Florida legislators are now considering a new pension reform proposal that would place newly hired state, county, K–12, and higher-education workers into a 401(k)-style defined-contribution retirement plan, unless they explicitly request to be enrolled in a traditional defined-benefit pension plan. New workers would be given eight months to decide which plan they prefer. The legislation would also add survivor benefits for first responders to the defined-contribution plan; these benefits are currently available only to workers enrolled in the defined-benefit plan.
The Florida Retirement System (FRS) is the pension plan for state employees; workers for cities, counties, and special districts; school boards; and workers in state colleges and universities. FRS currently has 622,000 members and 363,000 retirees.
While it would be easy for the state to leave its pension plans unchanged, Florida cannot afford to ignore the changing dynamics related to the state’s retirement system. Many pension funds have not adjusted their eligibility ages to reflect increases in average life expectancy. Since people are living longer, the lifetime pension benefits being provided to retirees, who can retire at ages much younger than those in the private sector, often remain on the books for decades.
Moving state workers to a defined-contribution model puts the state on a path towards lowering costs and improving flexibility. Workers covered by defined-benefit plans own and control their pensions and can change employers without losing their accrued benefits.

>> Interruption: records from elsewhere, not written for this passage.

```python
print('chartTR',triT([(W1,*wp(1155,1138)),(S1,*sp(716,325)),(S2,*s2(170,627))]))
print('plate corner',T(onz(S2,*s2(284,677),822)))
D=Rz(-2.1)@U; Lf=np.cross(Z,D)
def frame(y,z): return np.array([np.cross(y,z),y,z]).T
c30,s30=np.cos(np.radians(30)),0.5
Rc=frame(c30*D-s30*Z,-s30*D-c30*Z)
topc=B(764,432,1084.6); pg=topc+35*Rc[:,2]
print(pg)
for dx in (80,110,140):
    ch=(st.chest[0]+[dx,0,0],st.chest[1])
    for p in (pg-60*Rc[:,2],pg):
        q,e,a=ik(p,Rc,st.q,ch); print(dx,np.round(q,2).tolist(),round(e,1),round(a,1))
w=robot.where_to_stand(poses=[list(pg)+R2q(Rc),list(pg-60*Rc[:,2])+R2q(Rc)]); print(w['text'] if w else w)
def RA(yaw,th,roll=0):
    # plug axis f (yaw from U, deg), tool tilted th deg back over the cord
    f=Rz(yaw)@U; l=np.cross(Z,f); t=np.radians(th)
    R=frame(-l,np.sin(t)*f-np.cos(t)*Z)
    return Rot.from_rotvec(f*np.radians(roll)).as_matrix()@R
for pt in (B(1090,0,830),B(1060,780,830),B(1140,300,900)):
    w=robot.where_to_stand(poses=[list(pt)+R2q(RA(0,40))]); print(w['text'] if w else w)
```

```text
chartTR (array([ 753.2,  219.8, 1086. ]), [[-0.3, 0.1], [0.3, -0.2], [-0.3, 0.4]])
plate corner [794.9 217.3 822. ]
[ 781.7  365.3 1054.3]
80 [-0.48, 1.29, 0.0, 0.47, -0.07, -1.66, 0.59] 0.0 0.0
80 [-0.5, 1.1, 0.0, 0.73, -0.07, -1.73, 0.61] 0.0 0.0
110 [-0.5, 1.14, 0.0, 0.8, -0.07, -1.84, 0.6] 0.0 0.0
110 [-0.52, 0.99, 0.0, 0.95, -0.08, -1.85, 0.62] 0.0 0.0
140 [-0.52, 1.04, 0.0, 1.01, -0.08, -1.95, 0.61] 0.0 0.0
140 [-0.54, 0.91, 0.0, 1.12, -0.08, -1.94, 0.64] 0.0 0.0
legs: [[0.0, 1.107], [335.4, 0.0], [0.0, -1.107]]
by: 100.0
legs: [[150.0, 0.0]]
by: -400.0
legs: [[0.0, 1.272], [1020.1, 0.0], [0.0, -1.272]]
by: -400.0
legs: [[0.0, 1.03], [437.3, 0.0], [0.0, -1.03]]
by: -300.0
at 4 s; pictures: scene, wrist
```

Defined-contribution plans also benefit taxpayers because the pension plan burden does not rise automatically due to cost of living adjustments and because the defined-contribution model is more transparent, avoiding the accounting gimmicks governments currently use to hide liabilities.

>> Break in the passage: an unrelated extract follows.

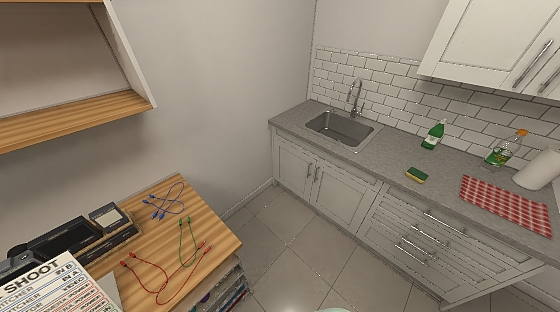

Changing the default plan to a defined-contribution plan is important because data have shown many state workers choose the default plan to minimize the risk of making a mistake or choose not to take the time to review their options. According to the Florida State Board of Administration, in the third quarter of 2015, 22 percent of state workers chose the 401(k)-style plan, 17 percent actively chose the defined-benefit pension plan, and 61 percent were enrolled in the pension plan by default. Actuarial and employee benefits consulting firm Milliman, Inc. surveyed state workers in Florida and found 45 percent of the workers who chose the default option may have done so to avoid mistakes that they believed could have occurred if they had applied for a plan manually.

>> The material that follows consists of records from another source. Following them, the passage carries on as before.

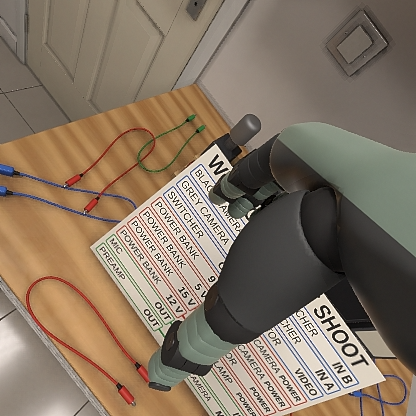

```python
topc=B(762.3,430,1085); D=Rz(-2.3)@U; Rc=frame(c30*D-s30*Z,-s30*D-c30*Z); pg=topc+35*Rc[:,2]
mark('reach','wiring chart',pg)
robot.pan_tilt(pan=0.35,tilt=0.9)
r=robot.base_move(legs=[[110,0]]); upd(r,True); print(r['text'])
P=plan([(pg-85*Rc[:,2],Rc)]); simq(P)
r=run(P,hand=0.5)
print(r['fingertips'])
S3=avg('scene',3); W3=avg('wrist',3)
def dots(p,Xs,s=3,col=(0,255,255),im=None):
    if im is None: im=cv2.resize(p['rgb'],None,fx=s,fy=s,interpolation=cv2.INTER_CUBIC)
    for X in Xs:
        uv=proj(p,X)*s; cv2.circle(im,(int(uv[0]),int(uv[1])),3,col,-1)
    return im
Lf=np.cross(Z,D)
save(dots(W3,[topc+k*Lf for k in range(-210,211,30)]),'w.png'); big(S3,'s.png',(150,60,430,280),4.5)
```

The James Madison Institute argues moving the state away from defined-benefit plans reduces the risk of underfunding: “As long as the state kicks in its promised contribution each year, its obligations are satisfied. Taxpayers 20 or 30 years down the road will not find themselves on the hook for many extra billions of dollars just because FRS made improper investments or a future Legislature authorized an unaffordable level of defined benefits.”
Florida legislators should also enact other pension-related reforms; it should lower FRS’ high assumed rate of return for its investments, raise the employee contribution rate, and lengthen vesting periods.
Florida’s effort to move state workers into a defined-contribution pension plan is an important step toward solidifying the state’s financial future. Defined-contribution plans give retirees direct control over retirement and makes it possible for them to move in and out of the private sector without losing their accrued pension benefits. This allows governments to budget more accurately, because benefits are paid directly to employees and are firmly set each year.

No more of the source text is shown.